1932: в статье «Одолжайтесь!» Э. резюмирует свой взгляд на Джойса и свой опыт применения его техники.
1933: набросок статьи «Гоголь, Джойс и МММ» (последнее – название комедии, над которой он тогда работал).
1934, 1 ноября: лекция о Джойсе студентам 4-го курса ВГИКа.
Высочайшая оценка «Улисса» и его автора сохранилась у Эйзенштейна до конца жизни, и в текстах последних лет по-прежнему мелькают восхищения и хвалы: «великий Джойс», «бессмертные монологи Блума»… – венчаемые фразою в мемуарах: «Джойс – воистину колосс».[42] И все же увлечение Джойсом идет на убыль. Слабеет его главная движущая пружина: убеждение в огромном потенциале и важности джойсовой техники для будущего кино. Уже в лекции 1934 года почти ничего не говорится о перспективах киноиспользования Джойса. Взгляды художника на монтаж, внутренний монолог и кино в целом, развиваясь, достигли нового этапа – и на этом этапе значение Джойса стало ему представляться не столь глобальным. Это не разочарование в нем, оценка его достижений, мы видели, не снижается – но зато повышается оценка дистанции между кино и литературой.

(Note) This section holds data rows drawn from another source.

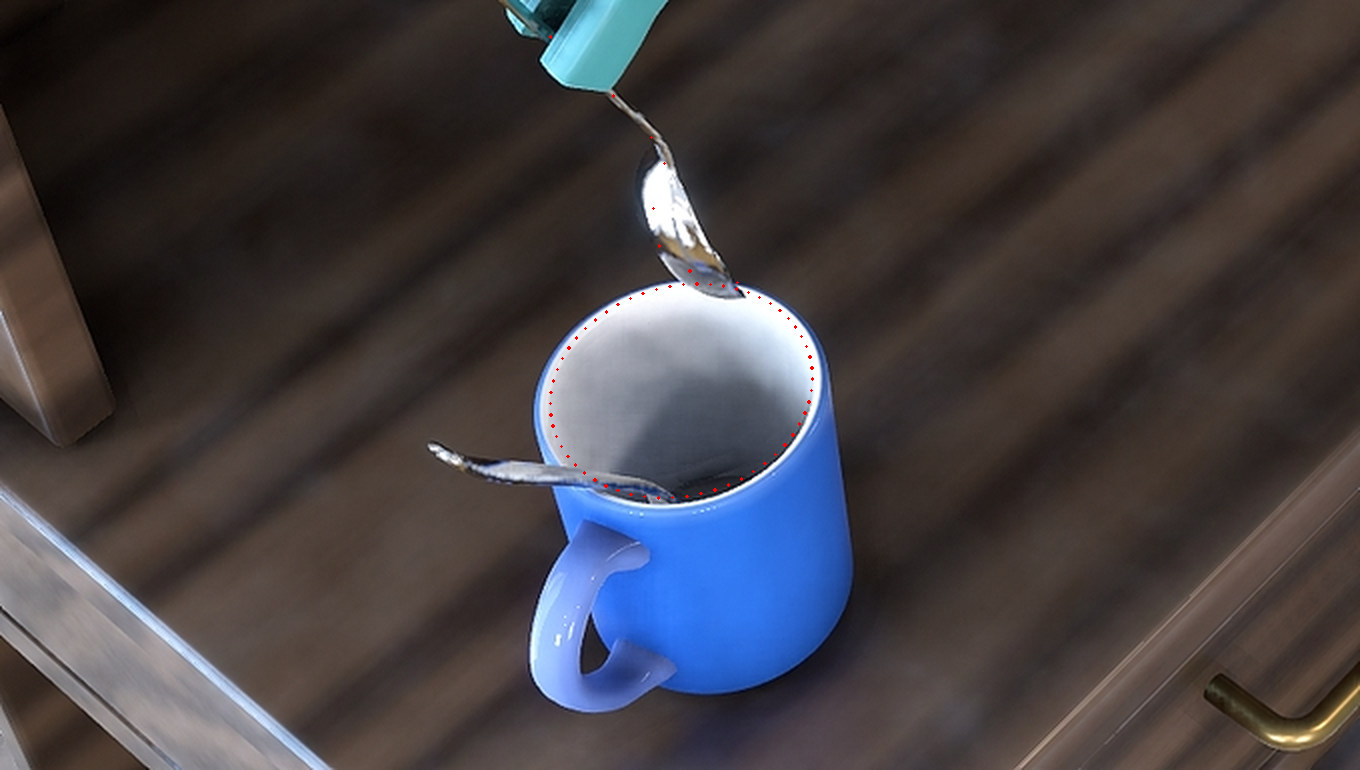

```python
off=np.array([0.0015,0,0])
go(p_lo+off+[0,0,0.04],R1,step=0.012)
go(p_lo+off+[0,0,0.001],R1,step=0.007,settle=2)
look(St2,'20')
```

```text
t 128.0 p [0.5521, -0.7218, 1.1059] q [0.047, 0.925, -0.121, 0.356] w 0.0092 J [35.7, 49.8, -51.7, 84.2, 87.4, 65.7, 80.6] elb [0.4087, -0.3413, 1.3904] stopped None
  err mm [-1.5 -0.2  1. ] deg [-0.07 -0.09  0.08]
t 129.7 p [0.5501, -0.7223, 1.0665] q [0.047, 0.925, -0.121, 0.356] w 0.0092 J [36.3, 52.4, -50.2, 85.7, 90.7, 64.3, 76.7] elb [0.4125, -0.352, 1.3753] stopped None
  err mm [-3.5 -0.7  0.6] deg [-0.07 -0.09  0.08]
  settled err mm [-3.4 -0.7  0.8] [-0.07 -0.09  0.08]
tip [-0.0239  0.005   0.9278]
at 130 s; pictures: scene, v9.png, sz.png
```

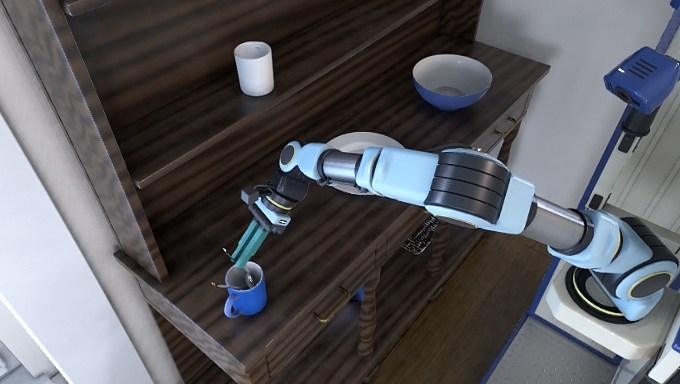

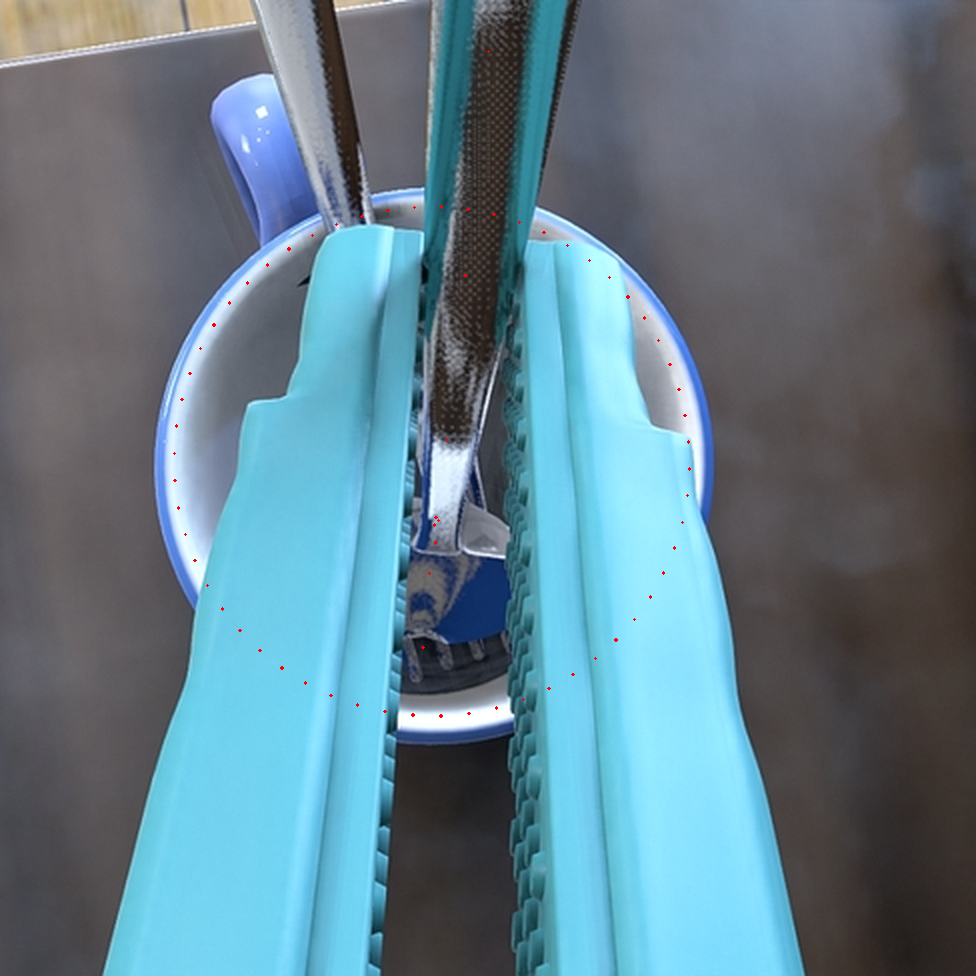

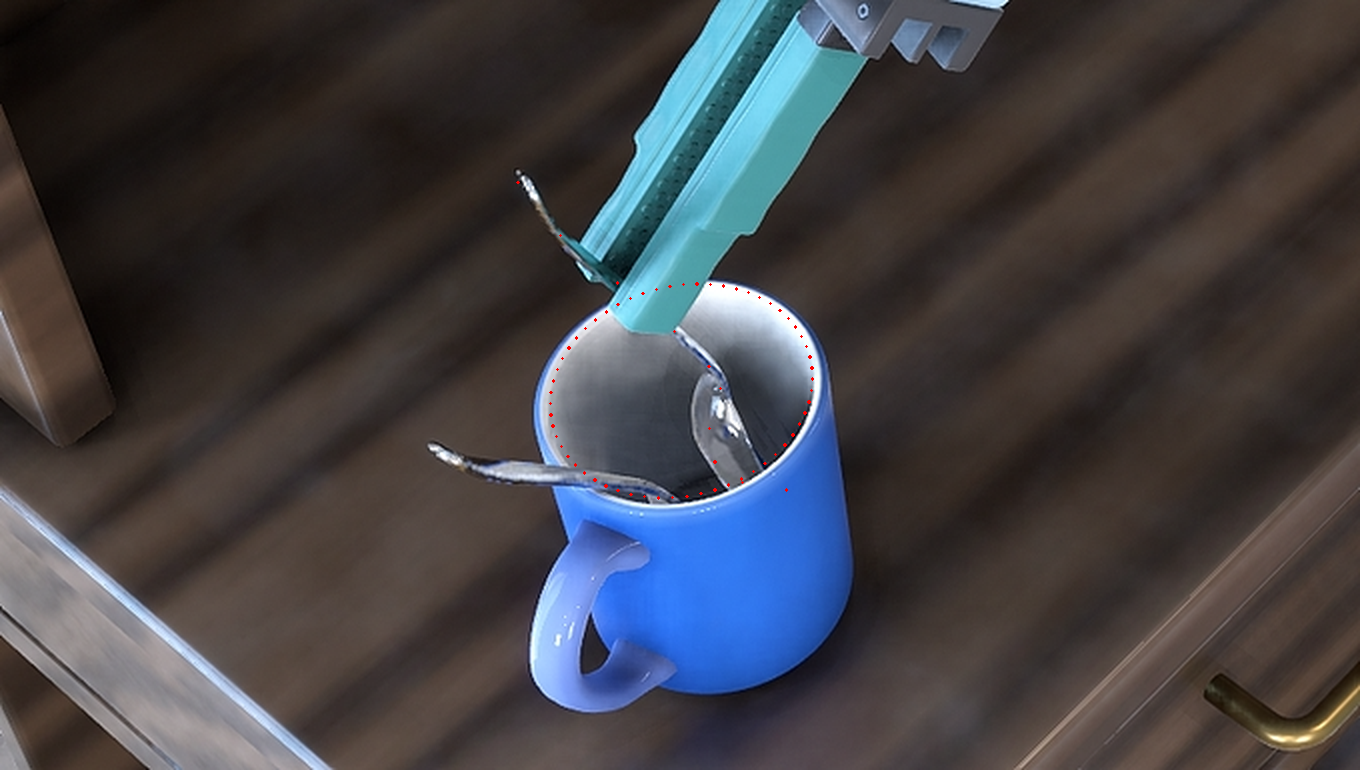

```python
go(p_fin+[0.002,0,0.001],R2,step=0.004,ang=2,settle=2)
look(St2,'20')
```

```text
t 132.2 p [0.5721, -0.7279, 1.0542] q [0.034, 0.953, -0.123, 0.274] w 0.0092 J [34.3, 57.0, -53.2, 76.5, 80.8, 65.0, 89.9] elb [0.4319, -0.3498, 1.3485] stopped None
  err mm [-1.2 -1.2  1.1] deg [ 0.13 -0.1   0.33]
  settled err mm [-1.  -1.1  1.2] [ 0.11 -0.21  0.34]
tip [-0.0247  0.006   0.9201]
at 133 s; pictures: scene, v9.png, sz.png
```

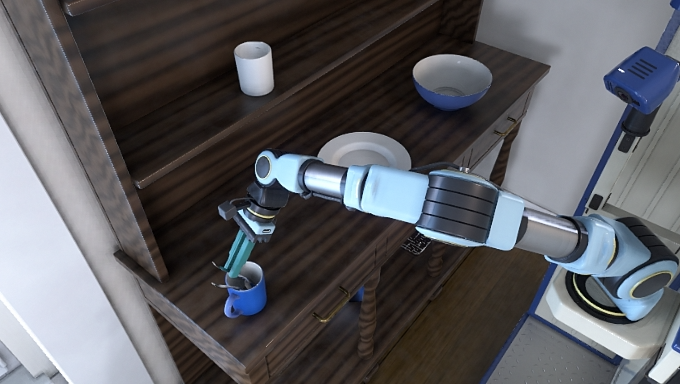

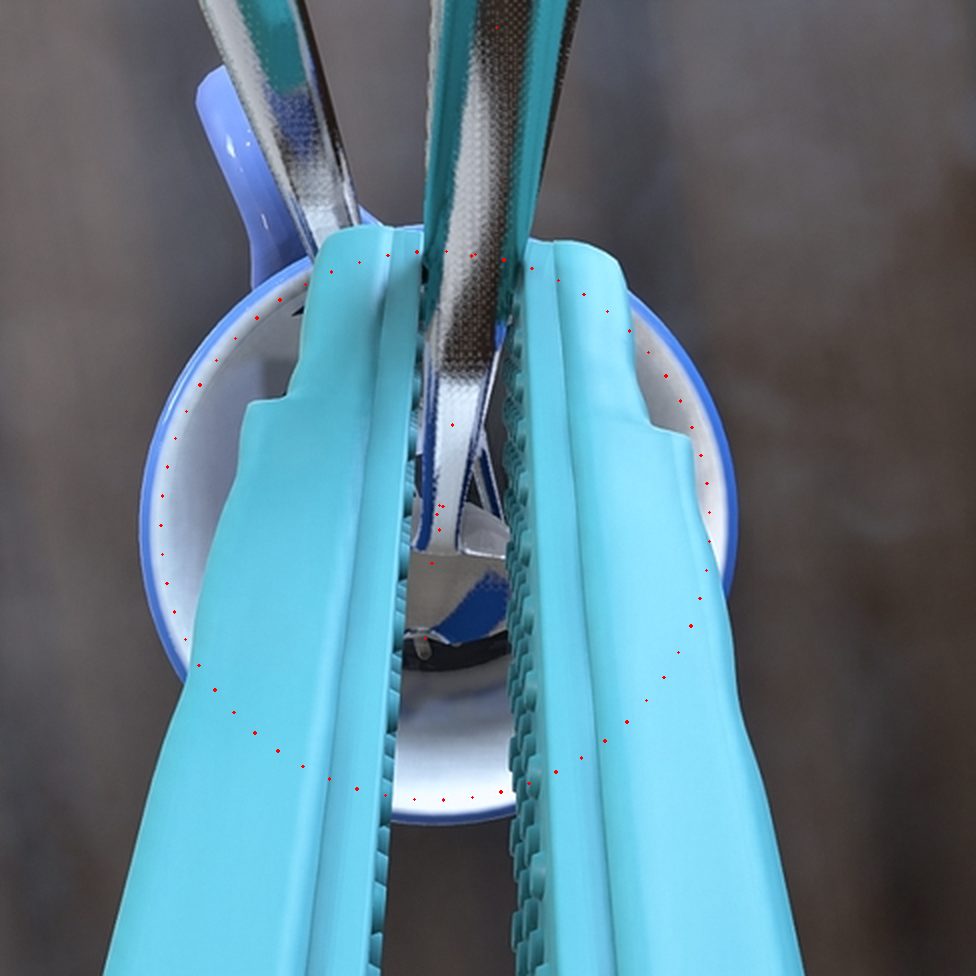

У Эйзенштейна складывается позиция «киноцентризма» – убеждение в том, что художественные возможности любого искусства принципиально бедней, ограниченней, нежели возможности кино, и только кино способно достичь идеальной цели искусства как такового – «строем своим, методом своим в возможной полноте воссоздать, отразить действительность – прежде всего сознание и чувства человека». Он это доказывает в статье с откровенным названием «Гордость» (1940), и здесь же мы находим его финальную оценку роли Джойса. Джойс все-таки сумел достичь высшей цели, и «Улисс» – «предельное воссоздание того, как действительность отражается и преломляется в сознании и чувствах человека». Но он достиг этого вопреки законам своего искусства. Литература в самой природе своей несет сковывающие ограничения, и потому за предельность воссоздания «заплачено ценой полного распада самих основ литературного письма, ценой полного разложения самого метода литературы и превращения текста для рядового читателя в абракадабру». Поэтому Джойс – не образец для кино, а только предел, крайняя ступень, докуда могут дойти – притом, с тяжелыми жертвами – несовершенные «прежние искусства» (термин Э.!). «После Джойса следующий скачок – кино».